Verder is vorige maand de bouw gestart van een tweede proeffabriek voor de productie van mono-ethyleenglycol (MEG) uit suikers. MEG wordt gebruikt voor de productie van PET-flessen en polyester, en de markt zal de komende twintig jaar naar verwachting groeien van 28 miljoen naar 50 miljoen ton. Dat biedt veel mogelijkheden voor het bio-MEG van Avantium, dat identiek is aan de fossiele variant. De proeffabriek moet de economische haalbaarheid van de technologie aantonen en gaat volgend jaar open.
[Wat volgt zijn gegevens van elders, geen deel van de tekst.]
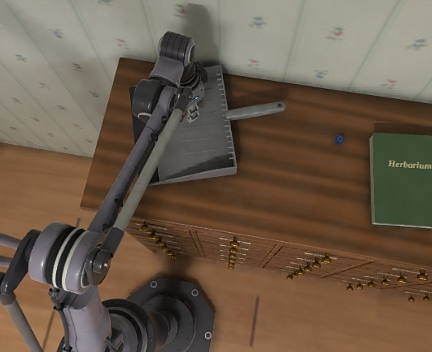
De bouw vergt een investering van €15-20 mln. Het derde ontwikkelprogramma, Volta geheten, zit nog in een vroeg stadium. Het behelst het direct toepassen van elektriciteit in chemische processen, om CO2 om te zetten in duurzame chemische bouwstenen.
Beurswaarde
Aangezien er de komende jaren nog geen biobased producten de commerciële fase ingaan, is het de vraag of Avantium de periode naar winstgevendheid kan overbruggen. Als er groen licht komt voor de bouw van de bioplasticfabriek in Antwerpen en voor de productie van duurzame chemicaliën op commerciële schaal, dan is de kans groot dat er opnieuw een kapitaalinjectie nodig is. Dat speelt dan pas over een paar jaar en zal waarschijnlijk geen problemen opleveren, want het luidt de overgang naar een lucratieve fase voor Avantium in.
Voor beleggers is het ondertussen wachten op de definitieve investeringsbeslissing voor Antwerpen. Dit zou ongetwijfeld tot een fors koersherstel leiden. Het aandeel noteert nu tegen €5,90, terwijl het vorig jaar voor €11 naar de beurs ging. De beurswaarde min de cashpositie bedraagt circa €50 mln, en daarmee is de waardering van de technologie bescheiden. In afwachting van meer bewijs over de levensvatbaarheid van PEF volstaan wij echter met een houdadvies.